[... .] my niece (10) lied about a conversation she had with my D13 [... .]
If your niece DID lie: Would that explain the 'conflict-style' of your SIL, MIL, partner?
Isn't it likely, some dispute between the kids led to your niece 'jumping' to a 'bludgeon'-expression of her feelings aimed at maxium hurt, extreme separation etc - in other words she seems to be repeating what she is very likely having modelled by the two other (likely) BPD's in her near family (your SIL and MIL)?
Why take that bait in the first place?
Sure a mother gets stressed when her child gets stressed... .but this interaction style looks like BPD to me... .
Why not validate her (SIL) feelings about her daughters distress? That obviously does NOT mean you agree with any of her (SIL and nieces) conclusions or actions
My uBPDw has been reaching out attempting to smooth things over and make things right, even though it was not our child's fault.
Kids have conflict - I don't see where there would be any 'fault' be involved.
BTW: Fault (to me) points to a value statement. Action judged and found to be of poor moral and poor performance... .You can imagine how a pwBPD is going to like that... .
It is well know that my niece and her siblings are documented liars.
And if so? Can that not be said about practically every living person - so called 'elite' included?
To me this is a 'red herring', meant to distract.
It took me decades to realise: the fact of what ever is the matter is quite a separate thing, rarely matters to a pwBPD, will be severely distorted to the point of looking delusional. Its separate from what is at hand and the issue (always): the dysfunctional interaction-/ conflict-/ self-regulation- style of the pwBPD.

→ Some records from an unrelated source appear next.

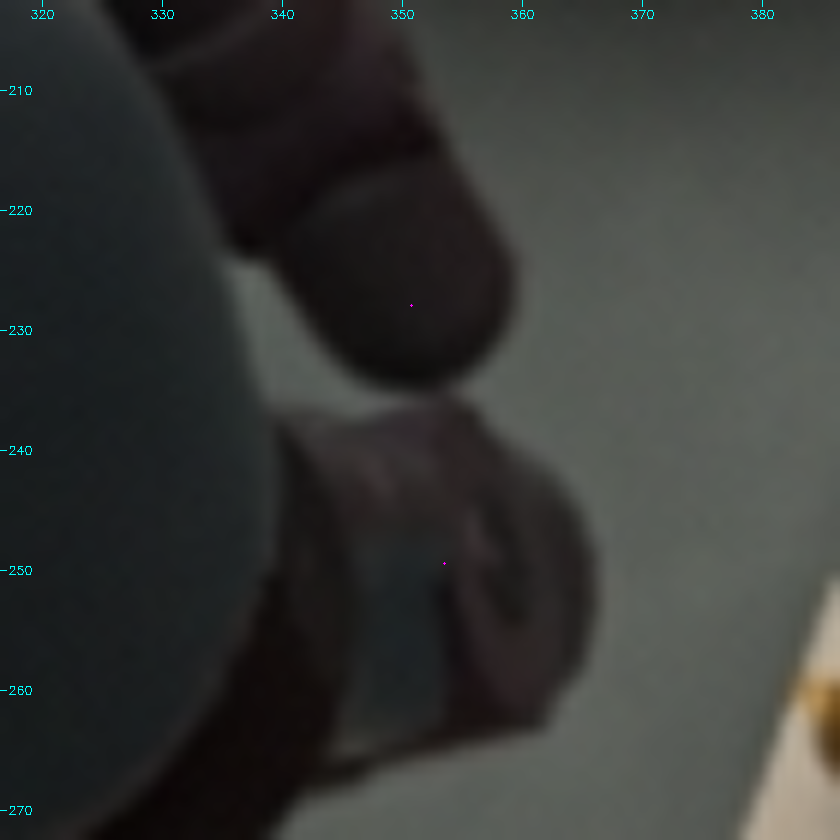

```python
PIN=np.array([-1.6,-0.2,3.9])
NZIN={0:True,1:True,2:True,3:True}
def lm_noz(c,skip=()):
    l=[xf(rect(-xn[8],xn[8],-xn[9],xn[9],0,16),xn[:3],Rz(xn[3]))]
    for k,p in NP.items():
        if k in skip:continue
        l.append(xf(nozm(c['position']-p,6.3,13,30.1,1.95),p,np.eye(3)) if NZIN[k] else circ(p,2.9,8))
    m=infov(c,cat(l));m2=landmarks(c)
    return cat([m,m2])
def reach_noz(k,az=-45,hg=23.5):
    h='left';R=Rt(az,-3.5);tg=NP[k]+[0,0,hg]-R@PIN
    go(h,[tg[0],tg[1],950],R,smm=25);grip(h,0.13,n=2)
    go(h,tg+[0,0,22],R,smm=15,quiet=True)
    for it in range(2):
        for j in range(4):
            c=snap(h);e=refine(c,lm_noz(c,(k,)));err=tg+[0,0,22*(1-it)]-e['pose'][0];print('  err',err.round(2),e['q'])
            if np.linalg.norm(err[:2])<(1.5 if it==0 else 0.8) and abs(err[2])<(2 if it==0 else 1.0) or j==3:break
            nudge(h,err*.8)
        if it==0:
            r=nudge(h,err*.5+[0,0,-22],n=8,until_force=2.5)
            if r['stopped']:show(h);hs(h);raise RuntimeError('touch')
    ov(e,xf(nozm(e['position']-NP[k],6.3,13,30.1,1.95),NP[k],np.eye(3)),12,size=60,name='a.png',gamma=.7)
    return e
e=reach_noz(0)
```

I 'blame' the FOG for not realising earlier (even though I have training in mental health mind you... .) hahaha... .
[... .] My problem is this... .my wife continues to call and try to make things right.
I realise its a very difficult situation for you, your wife and daughter.
Your experience with a pwBPD will tell you how their 'engagement'-style is likely going to be and (not) work out.
However: Why 'own' the problem beyond the fact that your are effected as father? It's neither your 'job' nor your responsibility - and for sure entirely futile - trying to 'fix' the engagement of (potentially) three borderliners (plus one in the making... .).
Protect your child emotionally, yourself, offer validation and emphatic listening to your partner.
The moment you try fixing (Oh man... .I can't tell you how 'guilty' I'm of that... .hahahaha) you just become another one trying to control her (your wife).
Your wife's issue here is not what happened on a factual level - I know it sounds counterintuitive - she doesn't need 'fixing'-advise, solutions etc. I bet she hates it... .
She cant handle the conflict and is acting out from a defence position.
And as you describe: you may be included into the circle of "others responsible for my misery" at any time - or become the target of emotional flooding ("just like you wont love me and show me love" and tons of falsities (you better don't react too... .).
It doesn't matter what exactly happens to be the trigger, the dysfunctional style of the pwBPD is triggered by all sorts of things, including their own internal world (nothing needs to necessarily have happened in 'real'/outside world).
[... .]
They completely control her life and they're stealing her life from her and me and the kids. Its like they playing a marionette and she has no control.
She sure feels that way - and you may too. Keep in mind though:
A feeling a) doesn't make something true, b) is an unreliable way of determining truth - but most importantly:
do you truely think her BPD-other-family could have any 'control' beyond what she/you is/are (likely unconsciously) willing to give them?
Isn't the hallmark of BPD the sense of "external locus of control"? All someone/ something elses 'fault', got nothing to do with me, manipulate, helpless victim and therefore I'm justified in trying to 'make you do things - or else... .' all the time?.
[... .] I am trying to figure out how I can get her to detach from them or just to let them be idiots on their own and she CANNOT CONTROL THE ACTIONS OF OTHERS AND THIS IS NOT ABOUT WHAT SHE HAS/HASNT DONE... .but its about my MIL and SIL and their reactions/actions. She wants to know why they keep doing this to her... .I have no answers. None. Any thoughts?
Personally I'd try to forget the idea 'I should make someone do X' - with best intentions of course.
Apart from trying to own something that isn't yours to begin with, you are almost guaranteed to fail, to be accused of controlling and on top you now have enabled another cycle of the 'dance of the BPD' having missed the fact that it isn't about the 'problem' (the facts of conflict in question) to begin with but being sucked into the 'loose - loose'-mode of fixing/ controlling/ acting out etc.
It does give you a great opportunity though:
If your wife asks 'why', you have permission to reflect on BPD-conflict style.
Keep in mind she will quickly pick up that all of this applies to her too.
You best to do some thinking how to 'break it down' into really small pieces... .
I have used that with some effect - my MIL has PTSD and massive, high functioning BPD traits as well as her daughter (my wife). You may be planting a seed. All the best.